How can we expect to stay Healthy when this is the way we treat our food?

 

Humanity vs the Machine by Mear One

The argument that we must farm this way to feed the masses is absolute hog-wash. The masses are perfectly capable and typically willing to feed themselves when they are not being oppressed, warred upon, poisoned, and enslaved by those who claim to want to help, but who really are only in it for the money and control.

Fortunately, there are many other ways to produce food for everyone. Neighborhood gardens are an excellent activity for any community. There are few things more satisfying than getting your hands into the soil and watching things come to life, not to mention eating your own Healthy food with your local community. The advantages are endless.
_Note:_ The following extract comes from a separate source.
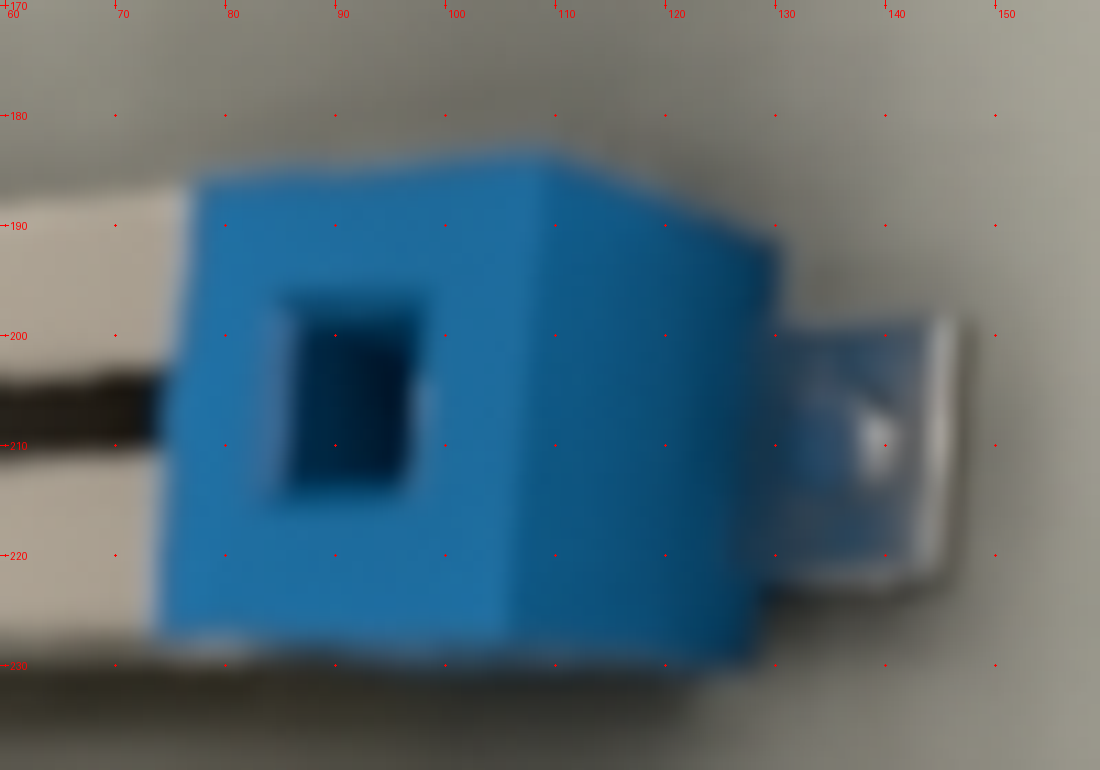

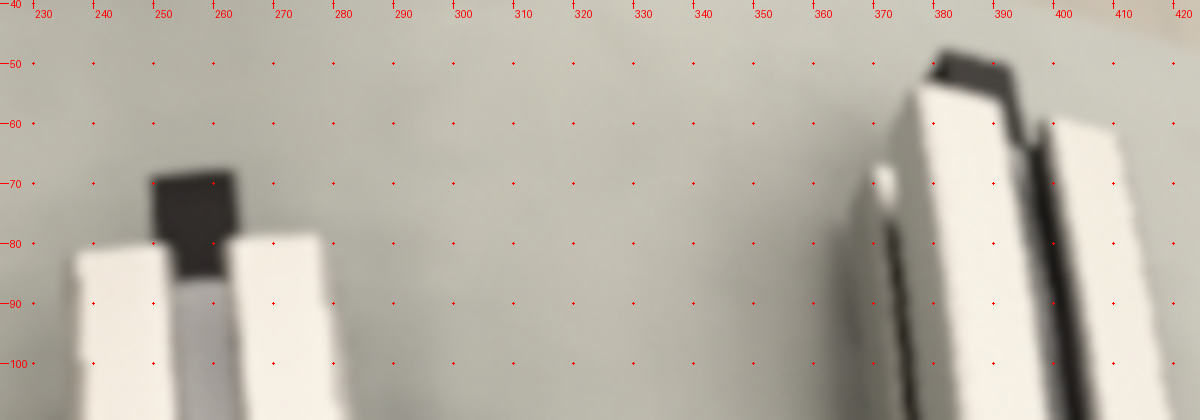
  • You get to know your neighbors
  • Children get to help and learn
  • You produce local, seasonal foods
  • People can also work together to process the food for storage
  • Gardening together strengthens the community
  • Surplus from gardens can be sold to raise money for other projects

In order to create a New World, We the People - that is Us - You and Me - are going to have to stop arguing for our limitations and allowing these so-called philanthropists to run our lives. Either we give it up, or we take it back. The People are fully capable of managing this planet without the thousands of organizations who keep claiming they are helping, when they are actually making things worse.
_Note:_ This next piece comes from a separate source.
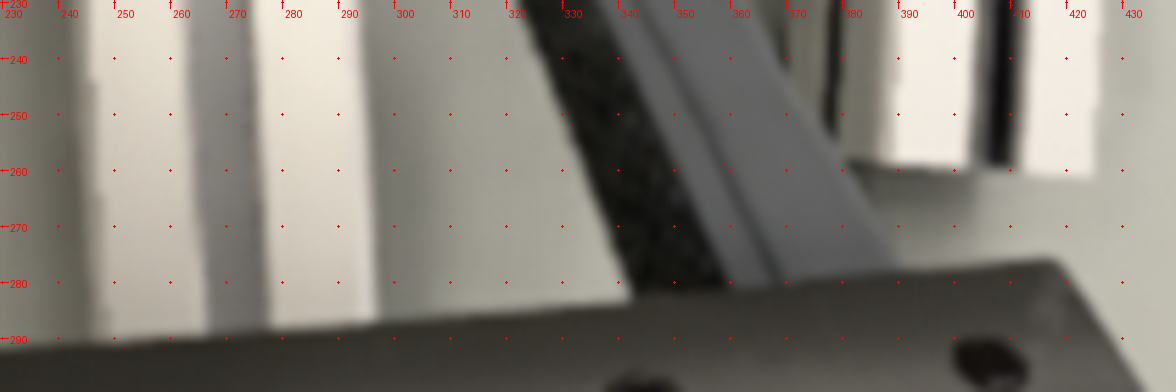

Local People! Local Action!

from the Permaculture Research Institute

Permaculture studies and applies holistic solutions that are applicable in rural and urban contexts at any scale. It integrates land, resources, people, and the environment through mutually beneficial synergies – imitating the no waste, closed loop systems seen in diverse natural systems.

Permaculture (the word, coined by Bill Mollison, is a portmanteau of permanent agriculture and permanent culture) is the conscious design and maintenance of agriculturally productive ecosystems which have the diversity, stability, and resilience of natural ecosystems. It is a multidisciplinary toolbox including agriculture, water harvesting and hydrology, energy, natural building, forestry, waste management, animal systems, aquaculture, appropriate technology, economics, and community development.
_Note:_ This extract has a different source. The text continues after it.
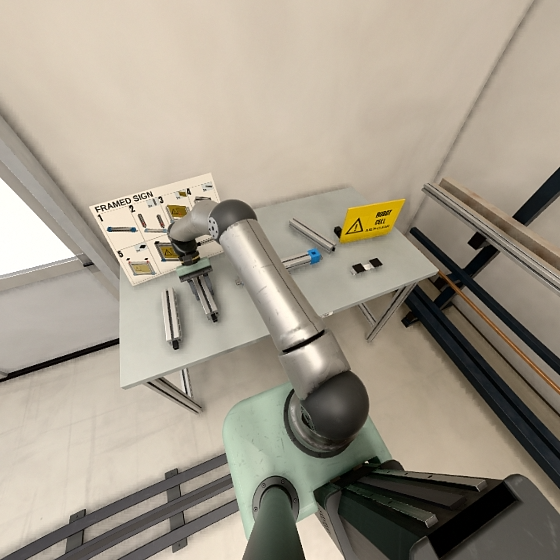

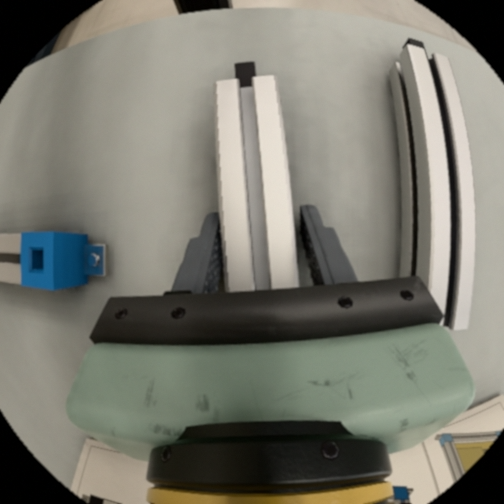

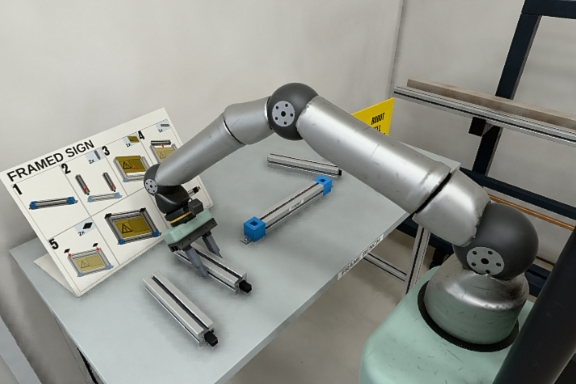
Permaculture is a philosophy of working with, rather than against nature; of protracted and thoughtful observation rather than protracted and thoughtless labor; and of looking at plants and animals in all their functions, rather than treating any area as a single product system. [mono-cropping]  ~ Bill Mollison

 

7 Reasons Governments Should Be Prioritizing Permaculture Projects

from the Editor at the Permaculture Research Institute.

Permaculture just might be the agriculture of the future. Interestingly, permaculture used to be the agriculture of the past, when humans relied on what naturally grew and thrived around them to sustain them.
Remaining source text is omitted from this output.